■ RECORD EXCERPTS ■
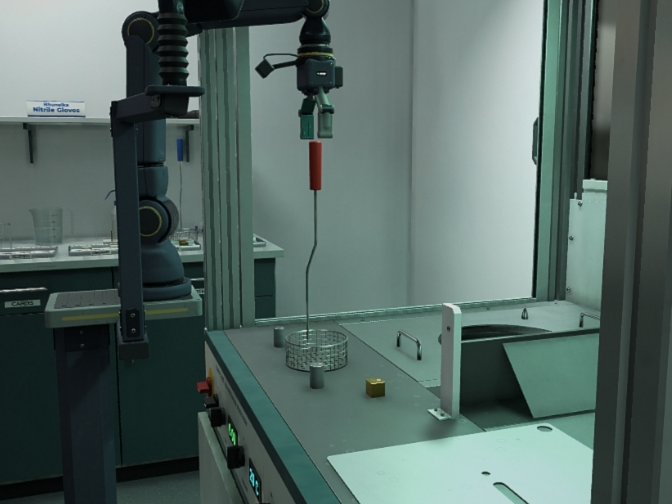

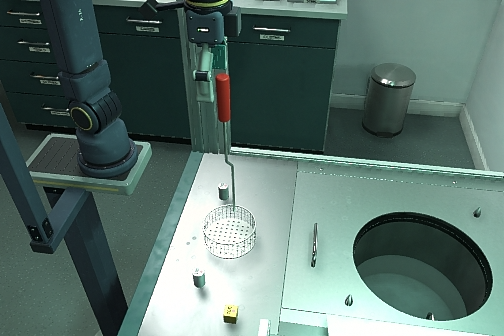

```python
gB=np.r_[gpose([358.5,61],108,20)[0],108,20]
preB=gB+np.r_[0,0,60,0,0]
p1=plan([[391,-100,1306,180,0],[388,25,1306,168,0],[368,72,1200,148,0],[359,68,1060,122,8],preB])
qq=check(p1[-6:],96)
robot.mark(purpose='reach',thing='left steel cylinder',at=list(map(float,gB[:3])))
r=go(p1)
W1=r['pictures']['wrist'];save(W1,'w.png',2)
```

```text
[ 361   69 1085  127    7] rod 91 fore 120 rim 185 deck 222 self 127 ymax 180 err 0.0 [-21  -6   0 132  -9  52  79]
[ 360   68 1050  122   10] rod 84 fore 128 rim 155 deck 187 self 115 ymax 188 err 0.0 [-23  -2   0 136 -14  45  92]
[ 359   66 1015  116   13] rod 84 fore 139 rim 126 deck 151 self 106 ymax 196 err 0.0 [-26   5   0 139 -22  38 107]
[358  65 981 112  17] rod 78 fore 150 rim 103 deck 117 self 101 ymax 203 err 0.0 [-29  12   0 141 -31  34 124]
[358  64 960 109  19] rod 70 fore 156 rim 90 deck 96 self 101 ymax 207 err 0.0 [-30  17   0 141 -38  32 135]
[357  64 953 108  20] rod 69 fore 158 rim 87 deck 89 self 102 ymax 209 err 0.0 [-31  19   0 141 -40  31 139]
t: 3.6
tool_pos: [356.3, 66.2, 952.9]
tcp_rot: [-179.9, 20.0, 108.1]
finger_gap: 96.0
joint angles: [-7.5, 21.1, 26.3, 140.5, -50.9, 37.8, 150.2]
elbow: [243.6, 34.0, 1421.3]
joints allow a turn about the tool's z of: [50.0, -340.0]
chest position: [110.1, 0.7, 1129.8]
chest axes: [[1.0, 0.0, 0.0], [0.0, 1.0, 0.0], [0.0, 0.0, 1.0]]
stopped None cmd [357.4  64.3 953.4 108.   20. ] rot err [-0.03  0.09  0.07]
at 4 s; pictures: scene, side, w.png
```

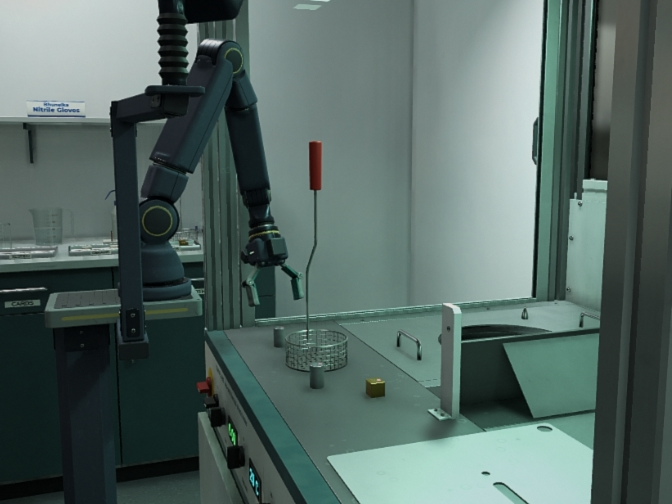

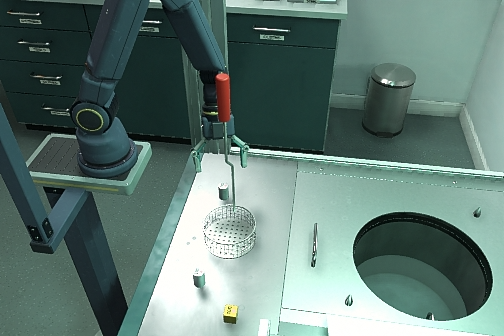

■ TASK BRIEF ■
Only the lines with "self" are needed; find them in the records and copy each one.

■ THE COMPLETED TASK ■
[ 361   69 1085  127    7] rod 91 fore 120 rim 185 deck 222 self 127 ymax 180 err 0.0 [-21  -6   0 132  -9  52  79]
[ 360   68 1050  122   10] rod 84 fore 128 rim 155 deck 187 self 115 ymax 188 err 0.0 [-23  -2   0 136 -14  45  92]
[ 359   66 1015  116   13] rod 84 fore 139 rim 126 deck 151 self 106 ymax 196 err 0.0 [-26   5   0 139 -22  38 107]
[358  65 981 112  17] rod 78 fore 150 rim 103 deck 117 self 101 ymax 203 err 0.0 [-29  12   0 141 -31  34 124]
[358  64 960 109  19] rod 70 fore 156 rim 90 deck 96 self 101 ymax 207 err 0.0 [-30  17   0 141 -38  32 135]
[357  64 953 108  20] rod 69 fore 158 rim 87 deck 89 self 102 ymax 209 err 0.0 [-31  19   0 141 -40  31 139]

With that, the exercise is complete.